Below is federal data on the loans students use to pay for Advanced Welding Institute, including completion-adjusted borrowing and a standard repayment estimate. The data below is drawn directly from federal sources.
Looking at the entering class at AWI, 55% of incoming students take out a loan to help cover first-year costs, at roughly $5,988 per student, private and federal loans combined.
The average federally funded loan is $5,016, amounting to 91.2% of the $5,500 cap on first-year federal borrowing for the typical dependent student. Be aware: the undergraduate-wide averages below exclude private loans, while this freshman number includes them.
For undergraduates overall at AWI, 52% rely on federal student loans toward their education, for a typical $5,043 per year. This is 0.5% above the $5,016 borrowed by freshmen.
Repeating that yearly amount projects to about $10,086 across two years and $20,172 over four years. This assumes steady federal borrowing and leaves out private and Parent PLUS loans.
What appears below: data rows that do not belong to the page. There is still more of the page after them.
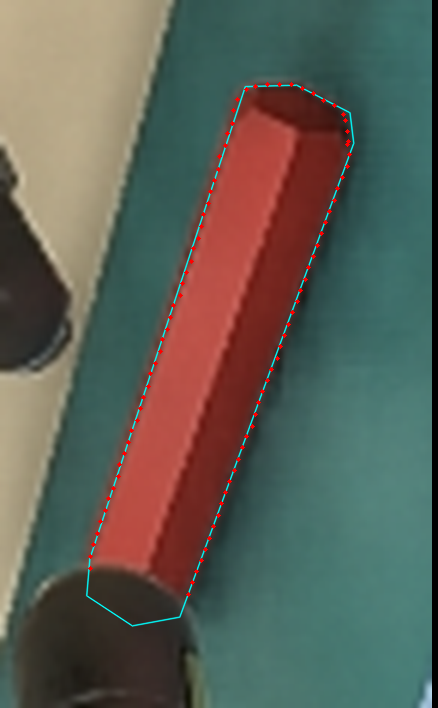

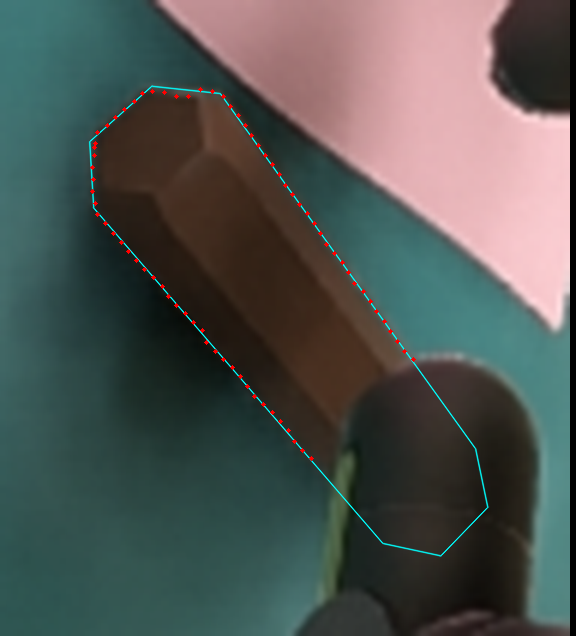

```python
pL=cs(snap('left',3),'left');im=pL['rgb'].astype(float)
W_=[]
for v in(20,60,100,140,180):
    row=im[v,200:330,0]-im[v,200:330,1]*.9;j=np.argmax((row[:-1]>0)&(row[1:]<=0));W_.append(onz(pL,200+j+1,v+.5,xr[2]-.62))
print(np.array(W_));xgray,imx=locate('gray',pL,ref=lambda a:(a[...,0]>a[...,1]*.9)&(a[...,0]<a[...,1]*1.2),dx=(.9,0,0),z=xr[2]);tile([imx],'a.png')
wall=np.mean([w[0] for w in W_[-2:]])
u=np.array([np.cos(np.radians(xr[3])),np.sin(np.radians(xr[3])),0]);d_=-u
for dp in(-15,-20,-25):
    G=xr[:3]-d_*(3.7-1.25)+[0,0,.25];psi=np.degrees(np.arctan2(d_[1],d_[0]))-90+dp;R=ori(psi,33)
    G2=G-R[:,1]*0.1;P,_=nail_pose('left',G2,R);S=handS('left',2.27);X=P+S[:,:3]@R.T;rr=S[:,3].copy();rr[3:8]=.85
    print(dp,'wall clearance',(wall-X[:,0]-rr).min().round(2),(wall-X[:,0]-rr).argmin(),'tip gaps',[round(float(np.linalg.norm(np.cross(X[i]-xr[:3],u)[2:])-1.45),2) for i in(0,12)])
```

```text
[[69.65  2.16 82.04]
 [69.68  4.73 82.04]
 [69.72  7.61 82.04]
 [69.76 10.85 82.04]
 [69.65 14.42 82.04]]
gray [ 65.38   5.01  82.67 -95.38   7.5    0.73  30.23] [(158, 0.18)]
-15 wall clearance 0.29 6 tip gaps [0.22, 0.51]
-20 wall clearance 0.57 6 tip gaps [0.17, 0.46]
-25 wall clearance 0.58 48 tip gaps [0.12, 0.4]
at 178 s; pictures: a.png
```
| Undergraduate federal borrowing | Value |
|---|---|
| Share using federal loans | 52% |
| Average federal loan per year | $5,043 |
| Undergraduates with a federal loan | 70 |
| Total federal loans (one year) | $352,990 |
Graduating and withdrawing students at AWI carry a median federal debt of $5,077 in federal student loans.
| Borrower group | Median federal debt |
|---|---|
| All federal borrowers | $5,077 |
Half of all borrowers fall between the 25th and 75th percentiles shown below for AWI.
| Percentile | Cumulative Federal Debt |
|---|---|
| 25th percentile | $5,077 |
| 75th percentile | $5,481 |
PLUS loans — taken out by parents or graduate students — add to the total cost of attendance financed by debt at AWI.
| Group | Borrowers | Median debt incl. PLUS |
|---|---|---|
| All borrowers | 20 | $20,125 |
Repayment burden translates the debt figures into what a borrower actually pays each month. AWI.
A loan default — failing to keep up with federal student-loan payments — is one of the worst financial outcomes a borrower can face. The federal two-year cohort default rate for AWI is shown below.
| Metric | Value |
|---|---|
| 2-year cohort default rate | 15.3% |
| Borrowers in the cohort | 25 |
This rate follows a borrower cohort from the start of repayment through the two-year window the Department of Education uses.
Borrowing varies by family income, by first-generation status, and by dependency status.
Borrowing by Income Tier
| Income tier | Median federal debt |
|---|---|
| Middle income | $5,077 |
First-Generation Comparison
| Cohort | Median federal debt |
|---|---|
| First-generation students | $5,077 |
| Continuing-generation students | $5,077 |
Dependent vs Independent Borrowers
| Cohort | Median federal debt |
|---|---|
| Dependent students | $5,077 |
| Independent students | $8,769 |
These pre-calculated indicators summarize the borrowing gaps between cohorts at AWI.
The Difference Between Subsidized and Unsubsidized Loans
Unsubsidized federal student loans accrue interest every month — even while you are still enrolled. Unless you pay that interest as it builds, the balance you owe at graduation can be noticeably higher than the amount you originally borrowed.
Worth Knowing
Declaring bankruptcy does not erase federal student loan debt. If you stop paying, the federal government can garnish a portion of your wages until the loans are repaid.
References
More about our data sources and methodologies.